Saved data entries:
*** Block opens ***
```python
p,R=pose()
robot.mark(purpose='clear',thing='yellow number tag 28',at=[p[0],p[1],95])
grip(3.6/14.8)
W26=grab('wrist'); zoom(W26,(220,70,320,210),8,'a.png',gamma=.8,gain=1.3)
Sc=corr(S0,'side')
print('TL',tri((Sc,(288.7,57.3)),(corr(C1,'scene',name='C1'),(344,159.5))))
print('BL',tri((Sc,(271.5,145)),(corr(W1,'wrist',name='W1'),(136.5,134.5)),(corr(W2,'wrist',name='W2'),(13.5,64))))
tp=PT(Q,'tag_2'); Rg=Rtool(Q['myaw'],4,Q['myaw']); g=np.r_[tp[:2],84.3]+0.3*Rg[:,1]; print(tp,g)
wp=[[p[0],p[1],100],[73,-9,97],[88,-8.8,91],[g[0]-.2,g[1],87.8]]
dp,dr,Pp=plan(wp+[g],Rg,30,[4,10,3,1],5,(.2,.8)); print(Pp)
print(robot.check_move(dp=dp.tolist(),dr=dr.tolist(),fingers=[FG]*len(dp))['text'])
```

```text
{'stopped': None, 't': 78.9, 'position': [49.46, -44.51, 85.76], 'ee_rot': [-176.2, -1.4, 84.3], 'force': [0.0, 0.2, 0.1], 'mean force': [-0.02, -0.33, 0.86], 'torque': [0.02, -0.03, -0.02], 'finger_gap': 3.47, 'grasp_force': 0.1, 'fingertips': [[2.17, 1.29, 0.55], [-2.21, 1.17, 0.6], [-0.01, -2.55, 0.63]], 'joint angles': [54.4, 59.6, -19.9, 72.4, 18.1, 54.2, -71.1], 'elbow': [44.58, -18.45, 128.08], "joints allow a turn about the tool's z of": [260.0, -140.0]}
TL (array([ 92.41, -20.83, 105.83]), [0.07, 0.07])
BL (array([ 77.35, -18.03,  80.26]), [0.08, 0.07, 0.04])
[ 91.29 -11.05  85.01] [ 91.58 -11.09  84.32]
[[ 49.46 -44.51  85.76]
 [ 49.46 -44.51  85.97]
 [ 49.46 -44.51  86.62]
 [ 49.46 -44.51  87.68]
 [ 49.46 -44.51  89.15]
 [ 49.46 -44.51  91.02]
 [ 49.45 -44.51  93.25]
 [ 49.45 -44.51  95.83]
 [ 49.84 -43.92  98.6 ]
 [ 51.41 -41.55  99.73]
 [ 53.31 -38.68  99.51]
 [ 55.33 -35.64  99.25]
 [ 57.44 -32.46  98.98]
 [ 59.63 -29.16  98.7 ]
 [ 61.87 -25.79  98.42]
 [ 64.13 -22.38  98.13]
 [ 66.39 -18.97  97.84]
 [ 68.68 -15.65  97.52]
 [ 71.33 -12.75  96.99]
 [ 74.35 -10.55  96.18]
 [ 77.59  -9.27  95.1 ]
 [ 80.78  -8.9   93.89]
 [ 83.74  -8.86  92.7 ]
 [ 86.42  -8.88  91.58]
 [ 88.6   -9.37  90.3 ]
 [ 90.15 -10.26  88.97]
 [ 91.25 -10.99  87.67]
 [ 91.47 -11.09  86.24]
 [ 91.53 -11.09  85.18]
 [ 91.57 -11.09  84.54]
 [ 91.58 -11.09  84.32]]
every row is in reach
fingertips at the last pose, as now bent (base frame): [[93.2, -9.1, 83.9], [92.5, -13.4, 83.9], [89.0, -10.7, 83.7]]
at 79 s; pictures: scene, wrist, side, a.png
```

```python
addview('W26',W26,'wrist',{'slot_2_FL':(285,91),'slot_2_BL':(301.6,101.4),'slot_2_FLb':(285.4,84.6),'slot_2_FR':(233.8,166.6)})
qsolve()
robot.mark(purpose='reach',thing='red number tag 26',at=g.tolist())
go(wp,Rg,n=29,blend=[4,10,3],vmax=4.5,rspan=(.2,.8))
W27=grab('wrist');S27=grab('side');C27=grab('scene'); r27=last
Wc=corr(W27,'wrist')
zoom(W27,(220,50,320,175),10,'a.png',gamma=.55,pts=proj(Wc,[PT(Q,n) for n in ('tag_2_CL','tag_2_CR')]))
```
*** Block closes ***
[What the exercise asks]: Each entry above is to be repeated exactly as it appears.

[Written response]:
```python
p,R=pose()
robot.mark(purpose='clear',thing='yellow number tag 28',at=[p[0],p[1],95])
grip(3.6/14.8)
W26=grab('wrist'); zoom(W26,(220,70,320,210),8,'a.png',gamma=.8,gain=1.3)
Sc=corr(S0,'side')
print('TL',tri((Sc,(288.7,57.3)),(corr(C1,'scene',name='C1'),(344,159.5))))
print('BL',tri((Sc,(271.5,145)),(corr(W1,'wrist',name='W1'),(136.5,134.5)),(corr(W2,'wrist',name='W2'),(13.5,64))))
tp=PT(Q,'tag_2'); Rg=Rtool(Q['myaw'],4,Q['myaw']); g=np.r_[tp[:2],84.3]+0.3*Rg[:,1]; print(tp,g)
wp=[[p[0],p[1],100],[73,-9,97],[88,-8.8,91],[g[0]-.2,g[1],87.8]]
dp,dr,Pp=plan(wp+[g],Rg,30,[4,10,3,1],5,(.2,.8)); print(Pp)
print(robot.check_move(dp=dp.tolist(),dr=dr.tolist(),fingers=[FG]*len(dp))['text'])
```

```text
{'stopped': None, 't': 78.9, 'position': [49.46, -44.51, 85.76], 'ee_rot': [-176.2, -1.4, 84.3], 'force': [0.0, 0.2, 0.1], 'mean force': [-0.02, -0.33, 0.86], 'torque': [0.02, -0.03, -0.02], 'finger_gap': 3.47, 'grasp_force': 0.1, 'fingertips': [[2.17, 1.29, 0.55], [-2.21, 1.17, 0.6], [-0.01, -2.55, 0.63]], 'joint angles': [54.4, 59.6, -19.9, 72.4, 18.1, 54.2, -71.1], 'elbow': [44.58, -18.45, 128.08], "joints allow a turn about the tool's z of": [260.0, -140.0]}
TL (array([ 92.41, -20.83, 105.83]), [0.07, 0.07])
BL (array([ 77.35, -18.03,  80.26]), [0.08, 0.07, 0.04])
[ 91.29 -11.05  85.01] [ 91.58 -11.09  84.32]
[[ 49.46 -44.51  85.76]
 [ 49.46 -44.51  85.97]
 [ 49.46 -44.51  86.62]
 [ 49.46 -44.51  87.68]
 [ 49.46 -44.51  89.15]
 [ 49.46 -44.51  91.02]
 [ 49.45 -44.51  93.25]
 [ 49.45 -44.51  95.83]
 [ 49.84 -43.92  98.6 ]
 [ 51.41 -41.55  99.73]
 [ 53.31 -38.68  99.51]
 [ 55.33 -35.64  99.25]
 [ 57.44 -32.46  98.98]
 [ 59.63 -29.16  98.7 ]
 [ 61.87 -25.79  98.42]
 [ 64.13 -22.38  98.13]
 [ 66.39 -18.97  97.84]
 [ 68.68 -15.65  97.52]
 [ 71.33 -12.75  96.99]
 [ 74.35 -10.55  96.18]
 [ 77.59  -9.27  95.1 ]
 [ 80.78  -8.9   93.89]
 [ 83.74  -8.86  92.7 ]
 [ 86.42  -8.88  91.58]
 [ 88.6   -9.37  90.3 ]
 [ 90.15 -10.26  88.97]
 [ 91.25 -10.99  87.67]
 [ 91.47 -11.09  86.24]
 [ 91.53 -11.09  85.18]
 [ 91.57 -11.09  84.54]
 [ 91.58 -11.09  84.32]]
every row is in reach
fingertips at the last pose, as now bent (base frame): [[93.2, -9.1, 83.9], [92.5, -13.4, 83.9], [89.0, -10.7, 83.7]]
at 79 s; pictures: scene, wrist, side, a.png
```

```python
addview('W26',W26,'wrist',{'slot_2_FL':(285,91),'slot_2_BL':(301.6,101.4),'slot_2_FLb':(285.4,84.6),'slot_2_FR':(233.8,166.6)})
qsolve()
robot.mark(purpose='reach',thing='red number tag 26',at=g.tolist())
go(wp,Rg,n=29,blend=[4,10,3],vmax=4.5,rspan=(.2,.8))
W27=grab('wrist');S27=grab('side');C27=grab('scene'); r27=last
Wc=corr(W27,'wrist')
zoom(W27,(220,50,320,175),10,'a.png',gamma=.55,pts=proj(Wc,[PT(Q,n) for n in ('tag_2_CL','tag_2_CR')]))
```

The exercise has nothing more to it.